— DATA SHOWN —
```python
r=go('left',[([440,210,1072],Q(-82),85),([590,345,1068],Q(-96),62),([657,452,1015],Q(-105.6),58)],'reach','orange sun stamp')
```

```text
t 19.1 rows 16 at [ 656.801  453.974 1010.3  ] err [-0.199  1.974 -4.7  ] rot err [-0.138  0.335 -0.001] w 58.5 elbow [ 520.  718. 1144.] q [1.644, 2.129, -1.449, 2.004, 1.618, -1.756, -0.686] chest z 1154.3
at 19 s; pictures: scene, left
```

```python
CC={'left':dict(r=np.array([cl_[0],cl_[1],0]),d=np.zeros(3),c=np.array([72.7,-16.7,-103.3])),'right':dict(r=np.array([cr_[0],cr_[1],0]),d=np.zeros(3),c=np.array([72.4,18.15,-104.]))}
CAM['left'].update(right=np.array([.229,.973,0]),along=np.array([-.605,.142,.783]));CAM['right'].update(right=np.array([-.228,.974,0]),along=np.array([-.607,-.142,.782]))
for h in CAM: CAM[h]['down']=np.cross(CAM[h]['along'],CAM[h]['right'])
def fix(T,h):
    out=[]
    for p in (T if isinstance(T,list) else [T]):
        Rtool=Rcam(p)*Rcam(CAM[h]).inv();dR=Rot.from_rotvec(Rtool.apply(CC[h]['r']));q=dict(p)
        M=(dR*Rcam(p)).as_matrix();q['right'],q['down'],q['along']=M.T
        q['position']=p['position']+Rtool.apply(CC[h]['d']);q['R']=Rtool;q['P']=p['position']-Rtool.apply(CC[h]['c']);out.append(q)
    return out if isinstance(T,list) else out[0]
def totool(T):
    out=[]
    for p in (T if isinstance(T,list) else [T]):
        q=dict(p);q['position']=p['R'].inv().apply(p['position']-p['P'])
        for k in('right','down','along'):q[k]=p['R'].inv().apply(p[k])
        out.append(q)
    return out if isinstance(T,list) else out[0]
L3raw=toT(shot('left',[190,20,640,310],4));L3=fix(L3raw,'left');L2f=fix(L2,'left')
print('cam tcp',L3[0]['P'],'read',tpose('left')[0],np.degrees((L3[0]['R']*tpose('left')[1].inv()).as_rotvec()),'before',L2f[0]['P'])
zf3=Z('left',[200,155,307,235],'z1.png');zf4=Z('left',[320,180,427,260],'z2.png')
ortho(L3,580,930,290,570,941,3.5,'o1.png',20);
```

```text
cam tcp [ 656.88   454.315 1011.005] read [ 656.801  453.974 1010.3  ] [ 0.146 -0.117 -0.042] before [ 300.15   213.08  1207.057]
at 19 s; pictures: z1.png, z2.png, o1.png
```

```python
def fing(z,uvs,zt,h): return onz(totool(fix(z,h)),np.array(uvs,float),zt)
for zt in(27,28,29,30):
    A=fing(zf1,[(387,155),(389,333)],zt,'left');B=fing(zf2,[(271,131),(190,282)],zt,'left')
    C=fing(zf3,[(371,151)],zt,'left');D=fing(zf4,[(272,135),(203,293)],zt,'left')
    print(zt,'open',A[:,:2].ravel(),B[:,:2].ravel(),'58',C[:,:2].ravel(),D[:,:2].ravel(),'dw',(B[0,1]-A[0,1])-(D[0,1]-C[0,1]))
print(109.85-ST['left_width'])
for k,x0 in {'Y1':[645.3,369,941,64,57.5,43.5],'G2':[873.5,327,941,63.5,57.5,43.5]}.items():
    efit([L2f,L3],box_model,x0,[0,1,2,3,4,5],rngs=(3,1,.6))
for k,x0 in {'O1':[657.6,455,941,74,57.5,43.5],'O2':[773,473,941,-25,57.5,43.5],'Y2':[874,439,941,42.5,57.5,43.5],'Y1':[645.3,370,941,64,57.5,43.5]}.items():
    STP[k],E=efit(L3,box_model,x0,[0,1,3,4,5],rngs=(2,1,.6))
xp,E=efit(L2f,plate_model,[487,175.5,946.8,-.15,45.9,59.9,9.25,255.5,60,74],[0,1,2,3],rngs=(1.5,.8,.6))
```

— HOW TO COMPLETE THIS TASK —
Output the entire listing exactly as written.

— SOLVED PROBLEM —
```python
r=go('left',[([440,210,1072],Q(-82),85),([590,345,1068],Q(-96),62),([657,452,1015],Q(-105.6),58)],'reach','orange sun stamp')
```

```text
t 19.1 rows 16 at [ 656.801  453.974 1010.3  ] err [-0.199  1.974 -4.7  ] rot err [-0.138  0.335 -0.001] w 58.5 elbow [ 520.  718. 1144.] q [1.644, 2.129, -1.449, 2.004, 1.618, -1.756, -0.686] chest z 1154.3
at 19 s; pictures: scene, left
```

```python
CC={'left':dict(r=np.array([cl_[0],cl_[1],0]),d=np.zeros(3),c=np.array([72.7,-16.7,-103.3])),'right':dict(r=np.array([cr_[0],cr_[1],0]),d=np.zeros(3),c=np.array([72.4,18.15,-104.]))}
CAM['left'].update(right=np.array([.229,.973,0]),along=np.array([-.605,.142,.783]));CAM['right'].update(right=np.array([-.228,.974,0]),along=np.array([-.607,-.142,.782]))
for h in CAM: CAM[h]['down']=np.cross(CAM[h]['along'],CAM[h]['right'])
def fix(T,h):
    out=[]
    for p in (T if isinstance(T,list) else [T]):
        Rtool=Rcam(p)*Rcam(CAM[h]).inv();dR=Rot.from_rotvec(Rtool.apply(CC[h]['r']));q=dict(p)
        M=(dR*Rcam(p)).as_matrix();q['right'],q['down'],q['along']=M.T
        q['position']=p['position']+Rtool.apply(CC[h]['d']);q['R']=Rtool;q['P']=p['position']-Rtool.apply(CC[h]['c']);out.append(q)
    return out if isinstance(T,list) else out[0]
def totool(T):
    out=[]
    for p in (T if isinstance(T,list) else [T]):
        q=dict(p);q['position']=p['R'].inv().apply(p['position']-p['P'])
        for k in('right','down','along'):q[k]=p['R'].inv().apply(p[k])
        out.append(q)
    return out if isinstance(T,list) else out[0]
L3raw=toT(shot('left',[190,20,640,310],4));L3=fix(L3raw,'left');L2f=fix(L2,'left')
print('cam tcp',L3[0]['P'],'read',tpose('left')[0],np.degrees((L3[0]['R']*tpose('left')[1].inv()).as_rotvec()),'before',L2f[0]['P'])
zf3=Z('left',[200,155,307,235],'z1.png');zf4=Z('left',[320,180,427,260],'z2.png')
ortho(L3,580,930,290,570,941,3.5,'o1.png',20);
```

```text
cam tcp [ 656.88   454.315 1011.005] read [ 656.801  453.974 1010.3  ] [ 0.146 -0.117 -0.042] before [ 300.15   213.08  1207.057]
at 19 s; pictures: z1.png, z2.png, o1.png
```

```python
def fing(z,uvs,zt,h): return onz(totool(fix(z,h)),np.array(uvs,float),zt)
for zt in(27,28,29,30):
    A=fing(zf1,[(387,155),(389,333)],zt,'left');B=fing(zf2,[(271,131),(190,282)],zt,'left')
    C=fing(zf3,[(371,151)],zt,'left');D=fing(zf4,[(272,135),(203,293)],zt,'left')
    print(zt,'open',A[:,:2].ravel(),B[:,:2].ravel(),'58',C[:,:2].ravel(),D[:,:2].ravel(),'dw',(B[0,1]-A[0,1])-(D[0,1]-C[0,1]))
print(109.85-ST['left_width'])
for k,x0 in {'Y1':[645.3,369,941,64,57.5,43.5],'G2':[873.5,327,941,63.5,57.5,43.5]}.items():
    efit([L2f,L3],box_model,x0,[0,1,2,3,4,5],rngs=(3,1,.6))
for k,x0 in {'O1':[657.6,455,941,74,57.5,43.5],'O2':[773,473,941,-25,57.5,43.5],'Y2':[874,439,941,42.5,57.5,43.5],'Y1':[645.3,370,941,64,57.5,43.5]}.items():
    STP[k],E=efit(L3,box_model,x0,[0,1,3,4,5],rngs=(2,1,.6))
xp,E=efit(L2f,plate_model,[487,175.5,946.8,-.15,45.9,59.9,9.25,255.5,60,74],[0,1,2,3],rngs=(1.5,.8,.6))
```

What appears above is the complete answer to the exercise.